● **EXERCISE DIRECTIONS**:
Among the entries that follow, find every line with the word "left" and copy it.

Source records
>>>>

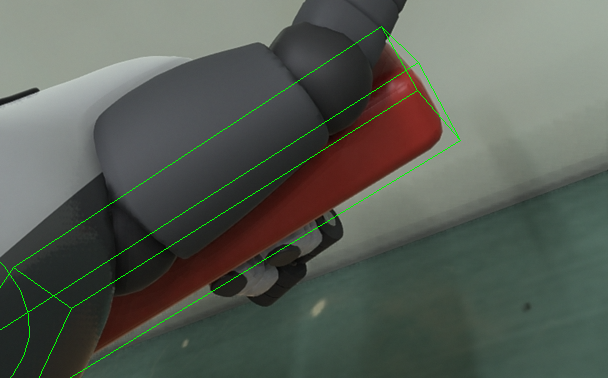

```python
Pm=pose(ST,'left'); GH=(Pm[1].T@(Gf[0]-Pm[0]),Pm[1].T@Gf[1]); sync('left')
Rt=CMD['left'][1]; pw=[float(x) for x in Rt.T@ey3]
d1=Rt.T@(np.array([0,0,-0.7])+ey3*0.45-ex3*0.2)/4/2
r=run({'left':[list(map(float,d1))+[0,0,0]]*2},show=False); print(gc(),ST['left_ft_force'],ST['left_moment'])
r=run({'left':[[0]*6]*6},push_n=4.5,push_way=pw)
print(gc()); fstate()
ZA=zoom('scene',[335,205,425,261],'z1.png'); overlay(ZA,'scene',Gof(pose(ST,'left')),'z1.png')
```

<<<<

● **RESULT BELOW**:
Pm=pose(ST,'left'); GH=(Pm[1].T@(Gf[0]-Pm[0]),Pm[1].T@Gf[1]); sync('left')
Rt=CMD['left'][1]; pw=[float(x) for x in Rt.T@ey3]
r=run({'left':[list(map(float,d1))+[0,0,0]]*2},show=False); print(gc(),ST['left_ft_force'],ST['left_moment'])
r=run({'left':[[0]*6]*6},push_n=4.5,push_way=pw)
ZA=zoom('scene',[335,205,425,261],'z1.png'); overlay(ZA,'scene',Gof(pose(ST,'left')),'z1.png')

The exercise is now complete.